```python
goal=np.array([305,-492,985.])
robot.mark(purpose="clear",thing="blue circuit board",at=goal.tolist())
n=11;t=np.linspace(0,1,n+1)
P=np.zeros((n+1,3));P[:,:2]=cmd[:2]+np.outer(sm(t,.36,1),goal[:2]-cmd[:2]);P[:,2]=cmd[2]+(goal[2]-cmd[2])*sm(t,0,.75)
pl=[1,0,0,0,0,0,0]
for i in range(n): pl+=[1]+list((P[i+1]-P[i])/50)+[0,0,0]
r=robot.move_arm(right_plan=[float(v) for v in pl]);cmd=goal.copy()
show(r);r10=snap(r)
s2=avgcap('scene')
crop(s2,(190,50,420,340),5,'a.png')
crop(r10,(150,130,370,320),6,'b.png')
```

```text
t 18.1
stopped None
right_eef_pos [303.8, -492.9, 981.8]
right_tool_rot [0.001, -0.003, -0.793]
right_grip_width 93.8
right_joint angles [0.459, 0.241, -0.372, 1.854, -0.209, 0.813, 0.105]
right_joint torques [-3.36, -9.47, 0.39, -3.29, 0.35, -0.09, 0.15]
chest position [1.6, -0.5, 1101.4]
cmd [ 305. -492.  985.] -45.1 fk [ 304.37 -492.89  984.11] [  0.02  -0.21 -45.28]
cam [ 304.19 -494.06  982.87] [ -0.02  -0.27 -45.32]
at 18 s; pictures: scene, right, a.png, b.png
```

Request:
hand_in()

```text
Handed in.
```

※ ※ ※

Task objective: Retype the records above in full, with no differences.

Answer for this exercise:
```python
goal=np.array([305,-492,985.])
robot.mark(purpose="clear",thing="blue circuit board",at=goal.tolist())
n=11;t=np.linspace(0,1,n+1)
P=np.zeros((n+1,3));P[:,:2]=cmd[:2]+np.outer(sm(t,.36,1),goal[:2]-cmd[:2]);P[:,2]=cmd[2]+(goal[2]-cmd[2])*sm(t,0,.75)
pl=[1,0,0,0,0,0,0]
for i in range(n): pl+=[1]+list((P[i+1]-P[i])/50)+[0,0,0]
r=robot.move_arm(right_plan=[float(v) for v in pl]);cmd=goal.copy()
show(r);r10=snap(r)
s2=avgcap('scene')
crop(s2,(190,50,420,340),5,'a.png')
crop(r10,(150,130,370,320),6,'b.png')
```

```text
t 18.1
stopped None
right_eef_pos [303.8, -492.9, 981.8]
right_tool_rot [0.001, -0.003, -0.793]
right_grip_width 93.8
right_joint angles [0.459, 0.241, -0.372, 1.854, -0.209, 0.813, 0.105]
right_joint torques [-3.36, -9.47, 0.39, -3.29, 0.35, -0.09, 0.15]
chest position [1.6, -0.5, 1101.4]
cmd [ 305. -492.  985.] -45.1 fk [ 304.37 -492.89  984.11] [  0.02  -0.21 -45.28]
cam [ 304.19 -494.06  982.87] [ -0.02  -0.27 -45.32]
at 18 s; pictures: scene, right, a.png, b.png
```

Request:
hand_in()

```text
Handed in.
```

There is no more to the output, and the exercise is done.